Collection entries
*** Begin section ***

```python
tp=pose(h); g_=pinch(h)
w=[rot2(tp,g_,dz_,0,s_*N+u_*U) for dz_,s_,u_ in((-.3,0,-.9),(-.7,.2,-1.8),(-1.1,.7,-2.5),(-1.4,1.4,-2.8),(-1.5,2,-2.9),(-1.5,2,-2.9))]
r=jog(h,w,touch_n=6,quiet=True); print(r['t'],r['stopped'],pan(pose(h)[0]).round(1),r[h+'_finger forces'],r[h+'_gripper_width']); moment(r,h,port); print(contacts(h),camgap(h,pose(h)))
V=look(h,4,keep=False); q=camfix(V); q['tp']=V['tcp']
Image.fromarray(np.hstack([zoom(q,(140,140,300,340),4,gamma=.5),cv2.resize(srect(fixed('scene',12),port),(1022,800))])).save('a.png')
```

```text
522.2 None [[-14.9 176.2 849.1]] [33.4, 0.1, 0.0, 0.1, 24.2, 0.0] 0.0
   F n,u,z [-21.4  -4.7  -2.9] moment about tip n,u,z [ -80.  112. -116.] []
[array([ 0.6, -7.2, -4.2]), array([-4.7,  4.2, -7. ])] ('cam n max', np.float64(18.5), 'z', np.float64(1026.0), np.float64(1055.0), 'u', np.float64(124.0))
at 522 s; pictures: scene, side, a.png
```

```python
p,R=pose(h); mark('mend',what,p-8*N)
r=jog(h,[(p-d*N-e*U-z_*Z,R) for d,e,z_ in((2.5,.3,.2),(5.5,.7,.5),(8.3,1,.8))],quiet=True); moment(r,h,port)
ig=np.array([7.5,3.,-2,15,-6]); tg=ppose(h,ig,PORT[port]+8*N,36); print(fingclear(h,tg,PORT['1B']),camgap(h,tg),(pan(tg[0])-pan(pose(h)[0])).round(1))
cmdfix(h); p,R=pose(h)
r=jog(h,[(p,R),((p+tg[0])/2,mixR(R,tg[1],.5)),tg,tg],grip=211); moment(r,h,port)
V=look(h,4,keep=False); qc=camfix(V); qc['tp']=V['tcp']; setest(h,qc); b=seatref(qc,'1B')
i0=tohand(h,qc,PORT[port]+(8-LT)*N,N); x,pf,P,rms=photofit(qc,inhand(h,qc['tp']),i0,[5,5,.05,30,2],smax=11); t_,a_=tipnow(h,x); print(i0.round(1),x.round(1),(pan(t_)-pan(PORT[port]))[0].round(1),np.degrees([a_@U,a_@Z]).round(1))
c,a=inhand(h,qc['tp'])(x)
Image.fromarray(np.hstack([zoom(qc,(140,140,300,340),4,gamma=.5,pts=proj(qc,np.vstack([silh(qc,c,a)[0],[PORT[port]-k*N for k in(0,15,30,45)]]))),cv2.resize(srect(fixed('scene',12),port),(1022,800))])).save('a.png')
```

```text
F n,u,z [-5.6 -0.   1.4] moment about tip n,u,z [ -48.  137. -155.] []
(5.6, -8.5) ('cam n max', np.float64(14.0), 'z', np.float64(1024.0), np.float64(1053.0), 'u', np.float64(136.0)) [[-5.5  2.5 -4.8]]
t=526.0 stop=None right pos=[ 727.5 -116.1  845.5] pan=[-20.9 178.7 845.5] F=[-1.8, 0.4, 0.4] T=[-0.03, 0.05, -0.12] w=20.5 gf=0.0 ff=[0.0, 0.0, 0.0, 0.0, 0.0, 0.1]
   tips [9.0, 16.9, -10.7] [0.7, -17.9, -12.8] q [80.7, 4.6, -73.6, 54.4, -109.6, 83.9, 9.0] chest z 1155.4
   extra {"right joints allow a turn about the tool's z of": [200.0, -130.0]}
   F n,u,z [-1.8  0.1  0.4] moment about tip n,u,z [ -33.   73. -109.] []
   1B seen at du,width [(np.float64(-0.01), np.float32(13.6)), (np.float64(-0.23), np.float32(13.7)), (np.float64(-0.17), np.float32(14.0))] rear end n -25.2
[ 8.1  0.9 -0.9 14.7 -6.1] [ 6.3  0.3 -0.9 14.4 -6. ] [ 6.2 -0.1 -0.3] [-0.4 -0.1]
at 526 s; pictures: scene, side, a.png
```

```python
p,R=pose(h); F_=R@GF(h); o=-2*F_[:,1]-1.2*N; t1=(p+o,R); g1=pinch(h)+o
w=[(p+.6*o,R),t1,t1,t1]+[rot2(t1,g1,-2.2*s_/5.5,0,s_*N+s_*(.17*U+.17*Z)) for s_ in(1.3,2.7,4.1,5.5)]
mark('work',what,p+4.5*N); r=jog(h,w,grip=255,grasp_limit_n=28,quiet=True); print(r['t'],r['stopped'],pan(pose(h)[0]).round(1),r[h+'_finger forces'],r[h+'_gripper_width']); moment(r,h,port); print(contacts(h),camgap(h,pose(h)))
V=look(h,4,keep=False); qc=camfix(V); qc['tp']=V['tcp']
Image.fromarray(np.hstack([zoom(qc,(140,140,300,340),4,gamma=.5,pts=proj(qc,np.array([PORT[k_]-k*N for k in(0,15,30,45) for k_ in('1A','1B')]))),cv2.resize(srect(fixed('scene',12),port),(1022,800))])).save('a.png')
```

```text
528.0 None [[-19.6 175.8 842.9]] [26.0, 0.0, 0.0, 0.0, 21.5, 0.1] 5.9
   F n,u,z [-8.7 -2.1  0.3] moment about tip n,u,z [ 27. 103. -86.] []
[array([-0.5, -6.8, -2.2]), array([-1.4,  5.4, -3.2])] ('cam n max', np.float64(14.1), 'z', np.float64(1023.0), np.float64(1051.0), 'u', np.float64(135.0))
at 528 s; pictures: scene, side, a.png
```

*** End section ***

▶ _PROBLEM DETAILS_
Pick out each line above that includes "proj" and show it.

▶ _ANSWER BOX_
Image.fromarray(np.hstack([zoom(qc,(140,140,300,340),4,gamma=.5,pts=proj(qc,np.vstack([silh(qc,c,a)[0],[PORT[port]-k*N for k in(0,15,30,45)]]))),cv2.resize(srect(fixed('scene',12),port),(1022,800))])).save('a.png')
Image.fromarray(np.hstack([zoom(qc,(140,140,300,340),4,gamma=.5,pts=proj(qc,np.array([PORT[k_]-k*N for k in(0,15,30,45) for k_ in('1A','1B')]))),cv2.resize(srect(fixed('scene',12),port),(1022,800))])).save('a.png')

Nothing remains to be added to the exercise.